So, forsaking inspiration, my goal would be to devise a method.

 

 I set to work first by reviewing everything I knew or had ever thought to see if perhaps it was already there so to speak.  No luck so I extended my search.   Now the results of a search, even the most exhaustive search are in large part governed by chance. And as it happened, quite by chance, I stumbled upon a book entitled Modern Genre Theory[2], and in this book, I read the phrase:  “… the term (genre) seems almost by definition to deny the autonomy of the author, deny the uniqueness of the text, deny spontaneity, originality and self-expression.”

“Eureka!” I thought to myself.  What power, what a marvelous tool that can produce something without the need for all that other, potentially HIGHLY overvalued, because it is completely assumed and unexamined, who-ha. All I have to do is identify some genres and, like an engine of creation, they will do the rest.   

 

My search led me back through history to the tutor of Alexander the Great (Immortalized in the Hollywood blockbuster Alexander – by now in the ‘Action/ Adventure’ section of your local video store) the great Greek philosopher and categorizer, Aristotle. It turns out that Aristotle, though perhaps one of the greatest scientific minds in all history was also a man who appreciated a nice, round number.  He divided the world up into ten categories.  Why ten you ask?  Because Ten is the first number with two figures.  Ten contains the two numbers necessary to create a binary system- 1 and 0.  Ten is the number of perfection in the Pythagorean system.  It’s the number that includes both the human and the divine.  The Tetrakytis: 1+2+3+4=10.[3]  The all, the absolute, harmony.  Because the 1 is the beginning the 0 is the Ouroboros, the snake devouring its tail that stands for cyclicality, infinity or unity.  Finally, because Ten is one more than 9 but one less than 11.  It’s not eight, nor four, neither is it sixteen (riffs on both This is Spinal Tap[4] and Monty Python and the Holy Grail!! – both found in the ‘Comedy’ section of your local video store).

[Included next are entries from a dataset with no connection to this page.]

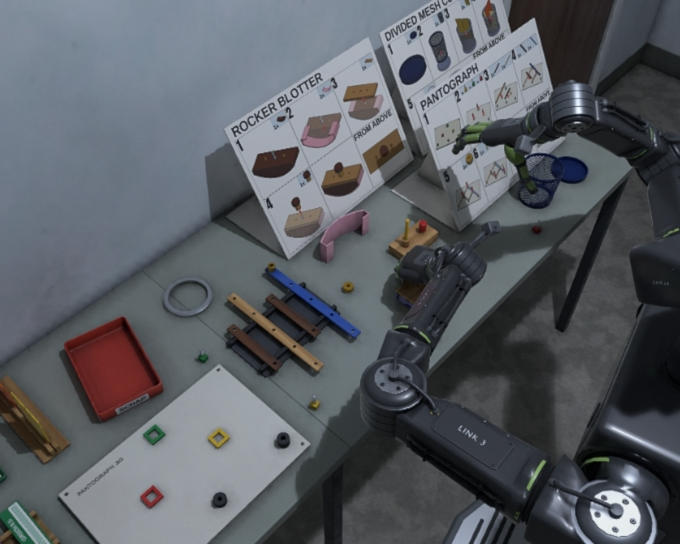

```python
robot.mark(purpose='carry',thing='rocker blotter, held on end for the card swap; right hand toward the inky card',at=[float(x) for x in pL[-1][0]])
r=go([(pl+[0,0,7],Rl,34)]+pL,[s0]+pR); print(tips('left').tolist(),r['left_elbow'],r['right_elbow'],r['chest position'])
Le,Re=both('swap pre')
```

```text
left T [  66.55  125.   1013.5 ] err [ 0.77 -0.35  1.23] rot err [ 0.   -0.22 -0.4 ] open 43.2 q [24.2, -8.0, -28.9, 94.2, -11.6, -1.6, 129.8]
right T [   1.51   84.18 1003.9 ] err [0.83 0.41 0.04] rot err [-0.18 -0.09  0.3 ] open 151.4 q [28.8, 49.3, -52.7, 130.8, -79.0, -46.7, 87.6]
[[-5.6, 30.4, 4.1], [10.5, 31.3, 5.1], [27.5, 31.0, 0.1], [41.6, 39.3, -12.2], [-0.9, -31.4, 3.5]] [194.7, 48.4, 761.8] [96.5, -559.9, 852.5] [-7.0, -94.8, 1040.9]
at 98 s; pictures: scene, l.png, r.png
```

Aristotle, it seems, was trying to find a way to make sense of the world that was more abstract or simple than to have to deal with each and every possibility as an isolated and separate case so he organized all that is, was and ever will be under ten different headings.  Time was separated from substance, substance from quality, quality from quantity, and so on, until he had distilled all of god’s great creation into ten categories: Action, Substance, Quality, Quantity, Relation, Place, Time, Situation, Condition and Passion.

 

Armed with his ten categories Aristotle could now look at the seamless blur of all that is and group such disparate things as dirt, water and wood under the single unifying heading of ‘substance’.  He could see that granularity, wetness and hardness were properties or ‘qualities’ of dirt, water and wood respectively—not ‘substances’ themselves but qualities of substances, and in this way he set out to make sense of the world.

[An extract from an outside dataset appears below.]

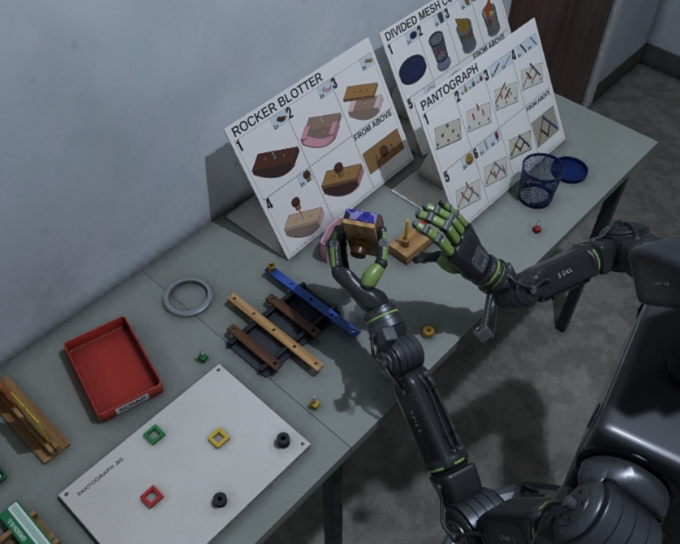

Now here’s the magic: The categories were originally conceived of as razor thin lines that could separate different from like—not things themselves but a mental instrument to organize and compartmentalize things-- yet they take on a life of their own and become things in themselves!  Without naming any particular ‘substance’ the very word substance conjures a unique image in the mind of one who hears it that, though perhaps vague and non descript, is distinctly different from that conjured by the word ‘place’.  This image is the reduction or simplification that was originally intended when dividing everything into categories but it is also a complication—the addition of ten MORE to all that is, was or ever will be!!

 

By now the parallel between Aristotle’s ‘categories’ and ‘genres’ is obvious to the astute reader.  A genre like a category creates an image or impression of what is in that genre that is not any one specific member of that genre.[5]  In other words, if I say I’m going to write a poem in the ‘epic’ genre you immediately form an impression of ‘epic poem’ that is a composite of all epic poems and yet no one specific epic poem and that impression is the genre, ‘epic’. It is added to all the epics that actually exist.

Meanwhile, back at the book; Modern Genre Theory another passage read: “… the word genre now seems…to be operating…as a valorizing term, signaling not prescription and exclusion but opportunity and common purpose: genre as the enabling device…”

 

Genre, I was discovering, could be an antidote to all the vain and isolating notions of uniqueness, originality and self-expression that have become the stock in trade of the academy for the last hundred some odd years to the exclusion of more inclusive notions of how art might work![6] 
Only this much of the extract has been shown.